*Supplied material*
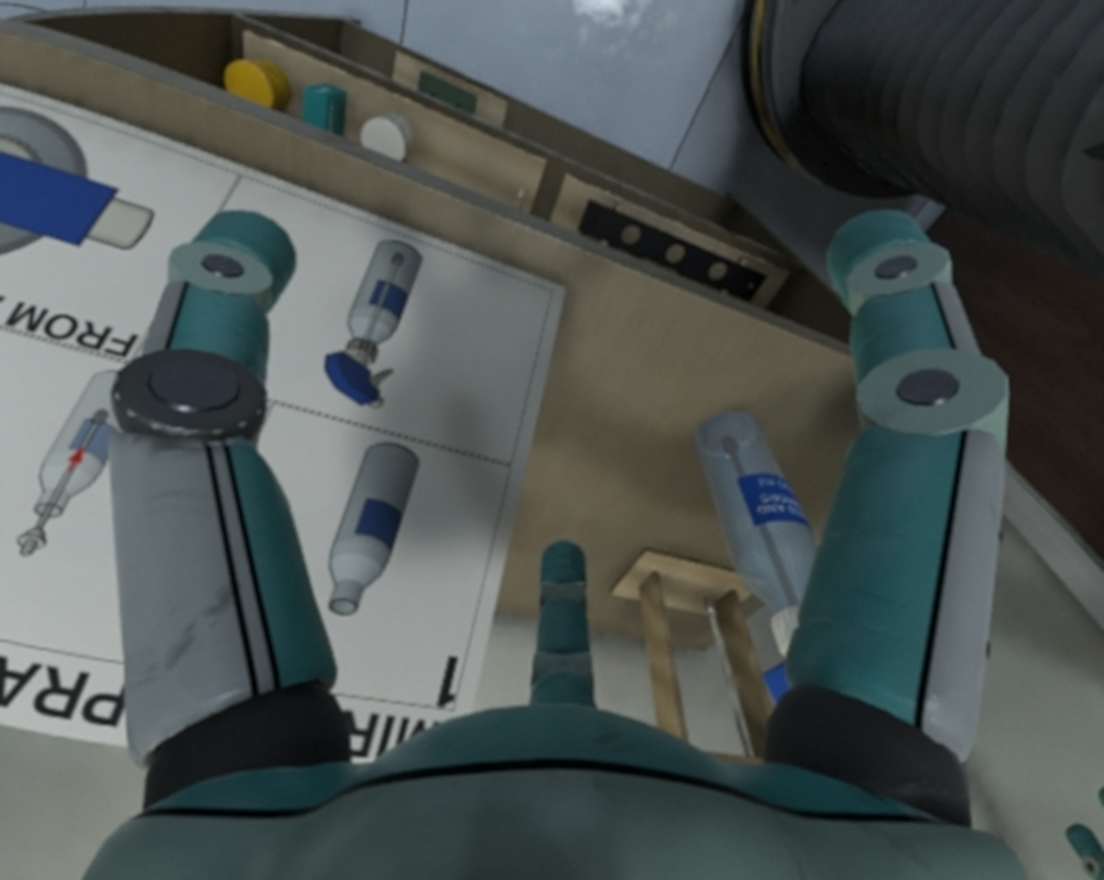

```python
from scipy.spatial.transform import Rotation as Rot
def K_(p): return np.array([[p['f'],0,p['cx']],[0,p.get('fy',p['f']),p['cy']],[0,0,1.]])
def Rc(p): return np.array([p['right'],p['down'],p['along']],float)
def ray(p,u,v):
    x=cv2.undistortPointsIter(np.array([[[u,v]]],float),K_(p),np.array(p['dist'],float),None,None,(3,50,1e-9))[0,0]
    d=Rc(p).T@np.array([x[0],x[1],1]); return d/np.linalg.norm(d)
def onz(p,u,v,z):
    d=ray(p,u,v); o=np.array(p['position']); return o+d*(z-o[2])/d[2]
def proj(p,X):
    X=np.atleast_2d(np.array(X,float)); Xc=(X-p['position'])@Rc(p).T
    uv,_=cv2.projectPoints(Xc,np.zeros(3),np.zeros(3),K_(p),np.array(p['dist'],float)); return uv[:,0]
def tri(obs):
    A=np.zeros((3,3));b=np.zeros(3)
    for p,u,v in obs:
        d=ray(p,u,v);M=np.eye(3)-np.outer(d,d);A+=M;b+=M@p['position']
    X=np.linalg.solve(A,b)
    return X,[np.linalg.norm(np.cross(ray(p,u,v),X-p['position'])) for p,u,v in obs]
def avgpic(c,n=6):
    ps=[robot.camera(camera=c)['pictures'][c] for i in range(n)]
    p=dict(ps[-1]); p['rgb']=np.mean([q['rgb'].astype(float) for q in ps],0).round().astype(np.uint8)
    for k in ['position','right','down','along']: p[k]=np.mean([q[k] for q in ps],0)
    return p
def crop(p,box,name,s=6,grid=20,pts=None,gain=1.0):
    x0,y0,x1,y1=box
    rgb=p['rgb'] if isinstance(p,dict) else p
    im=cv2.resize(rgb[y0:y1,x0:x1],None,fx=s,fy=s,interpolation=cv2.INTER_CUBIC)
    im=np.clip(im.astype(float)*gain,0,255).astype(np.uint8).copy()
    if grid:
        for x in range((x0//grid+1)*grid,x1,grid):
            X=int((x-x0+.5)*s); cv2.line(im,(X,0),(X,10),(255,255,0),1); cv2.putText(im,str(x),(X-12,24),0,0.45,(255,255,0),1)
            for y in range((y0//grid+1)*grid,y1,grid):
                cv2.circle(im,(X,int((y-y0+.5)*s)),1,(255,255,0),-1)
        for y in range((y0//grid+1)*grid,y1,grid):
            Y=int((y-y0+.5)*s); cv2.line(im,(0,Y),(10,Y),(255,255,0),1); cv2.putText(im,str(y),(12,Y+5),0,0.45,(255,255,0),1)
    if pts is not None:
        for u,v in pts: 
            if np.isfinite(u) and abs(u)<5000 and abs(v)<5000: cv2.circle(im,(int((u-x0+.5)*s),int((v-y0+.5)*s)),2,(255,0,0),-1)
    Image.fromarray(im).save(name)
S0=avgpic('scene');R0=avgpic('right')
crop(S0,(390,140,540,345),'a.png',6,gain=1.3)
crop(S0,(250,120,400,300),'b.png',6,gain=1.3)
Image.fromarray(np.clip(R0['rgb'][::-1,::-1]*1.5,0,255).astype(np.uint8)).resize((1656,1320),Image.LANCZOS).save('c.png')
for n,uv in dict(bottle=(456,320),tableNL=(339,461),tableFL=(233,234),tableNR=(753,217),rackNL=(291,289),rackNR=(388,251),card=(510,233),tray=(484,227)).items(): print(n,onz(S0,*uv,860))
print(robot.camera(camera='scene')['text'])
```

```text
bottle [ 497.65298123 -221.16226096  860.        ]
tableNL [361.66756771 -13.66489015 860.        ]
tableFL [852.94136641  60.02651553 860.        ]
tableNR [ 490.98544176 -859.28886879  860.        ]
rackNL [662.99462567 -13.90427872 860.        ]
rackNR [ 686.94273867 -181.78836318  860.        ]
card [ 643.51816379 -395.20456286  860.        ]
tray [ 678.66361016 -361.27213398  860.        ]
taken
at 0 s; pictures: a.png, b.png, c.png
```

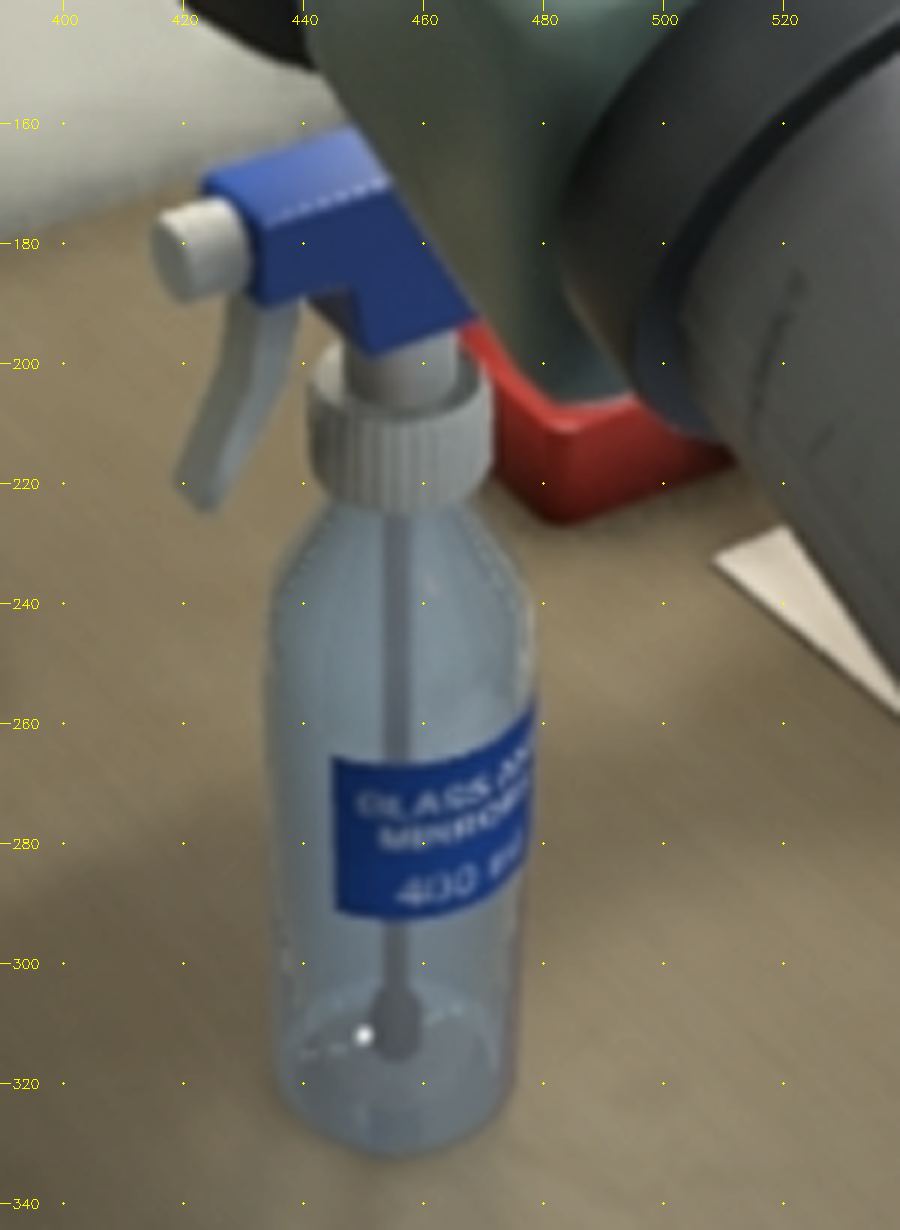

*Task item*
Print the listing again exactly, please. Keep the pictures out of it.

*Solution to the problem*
```python
from scipy.spatial.transform import Rotation as Rot
def K_(p): return np.array([[p['f'],0,p['cx']],[0,p.get('fy',p['f']),p['cy']],[0,0,1.]])
def Rc(p): return np.array([p['right'],p['down'],p['along']],float)
def ray(p,u,v):
    x=cv2.undistortPointsIter(np.array([[[u,v]]],float),K_(p),np.array(p['dist'],float),None,None,(3,50,1e-9))[0,0]
    d=Rc(p).T@np.array([x[0],x[1],1]); return d/np.linalg.norm(d)
def onz(p,u,v,z):
    d=ray(p,u,v); o=np.array(p['position']); return o+d*(z-o[2])/d[2]
def proj(p,X):
    X=np.atleast_2d(np.array(X,float)); Xc=(X-p['position'])@Rc(p).T
    uv,_=cv2.projectPoints(Xc,np.zeros(3),np.zeros(3),K_(p),np.array(p['dist'],float)); return uv[:,0]
def tri(obs):
    A=np.zeros((3,3));b=np.zeros(3)
    for p,u,v in obs:
        d=ray(p,u,v);M=np.eye(3)-np.outer(d,d);A+=M;b+=M@p['position']
    X=np.linalg.solve(A,b)
    return X,[np.linalg.norm(np.cross(ray(p,u,v),X-p['position'])) for p,u,v in obs]
def avgpic(c,n=6):
    ps=[robot.camera(camera=c)['pictures'][c] for i in range(n)]
    p=dict(ps[-1]); p['rgb']=np.mean([q['rgb'].astype(float) for q in ps],0).round().astype(np.uint8)
    for k in ['position','right','down','along']: p[k]=np.mean([q[k] for q in ps],0)
    return p
def crop(p,box,name,s=6,grid=20,pts=None,gain=1.0):
    x0,y0,x1,y1=box
    rgb=p['rgb'] if isinstance(p,dict) else p
    im=cv2.resize(rgb[y0:y1,x0:x1],None,fx=s,fy=s,interpolation=cv2.INTER_CUBIC)
    im=np.clip(im.astype(float)*gain,0,255).astype(np.uint8).copy()
    if grid:
        for x in range((x0//grid+1)*grid,x1,grid):
            X=int((x-x0+.5)*s); cv2.line(im,(X,0),(X,10),(255,255,0),1); cv2.putText(im,str(x),(X-12,24),0,0.45,(255,255,0),1)
            for y in range((y0//grid+1)*grid,y1,grid):
                cv2.circle(im,(X,int((y-y0+.5)*s)),1,(255,255,0),-1)
        for y in range((y0//grid+1)*grid,y1,grid):
            Y=int((y-y0+.5)*s); cv2.line(im,(0,Y),(10,Y),(255,255,0),1); cv2.putText(im,str(y),(12,Y+5),0,0.45,(255,255,0),1)
    if pts is not None:
        for u,v in pts: 
            if np.isfinite(u) and abs(u)<5000 and abs(v)<5000: cv2.circle(im,(int((u-x0+.5)*s),int((v-y0+.5)*s)),2,(255,0,0),-1)
    Image.fromarray(im).save(name)
S0=avgpic('scene');R0=avgpic('right')
crop(S0,(390,140,540,345),'a.png',6,gain=1.3)
crop(S0,(250,120,400,300),'b.png',6,gain=1.3)
Image.fromarray(np.clip(R0['rgb'][::-1,::-1]*1.5,0,255).astype(np.uint8)).resize((1656,1320),Image.LANCZOS).save('c.png')
for n,uv in dict(bottle=(456,320),tableNL=(339,461),tableFL=(233,234),tableNR=(753,217),rackNL=(291,289),rackNR=(388,251),card=(510,233),tray=(484,227)).items(): print(n,onz(S0,*uv,860))
print(robot.camera(camera='scene')['text'])
```

```text
bottle [ 497.65298123 -221.16226096  860.        ]
tableNL [361.66756771 -13.66489015 860.        ]
tableFL [852.94136641  60.02651553 860.        ]
tableNR [ 490.98544176 -859.28886879  860.        ]
rackNL [662.99462567 -13.90427872 860.        ]
rackNR [ 686.94273867 -181.78836318  860.        ]
card [ 643.51816379 -395.20456286  860.        ]
tray [ 678.66361016 -361.27213398  860.        ]
taken
at 0 s; pictures: a.png, b.png, c.png
```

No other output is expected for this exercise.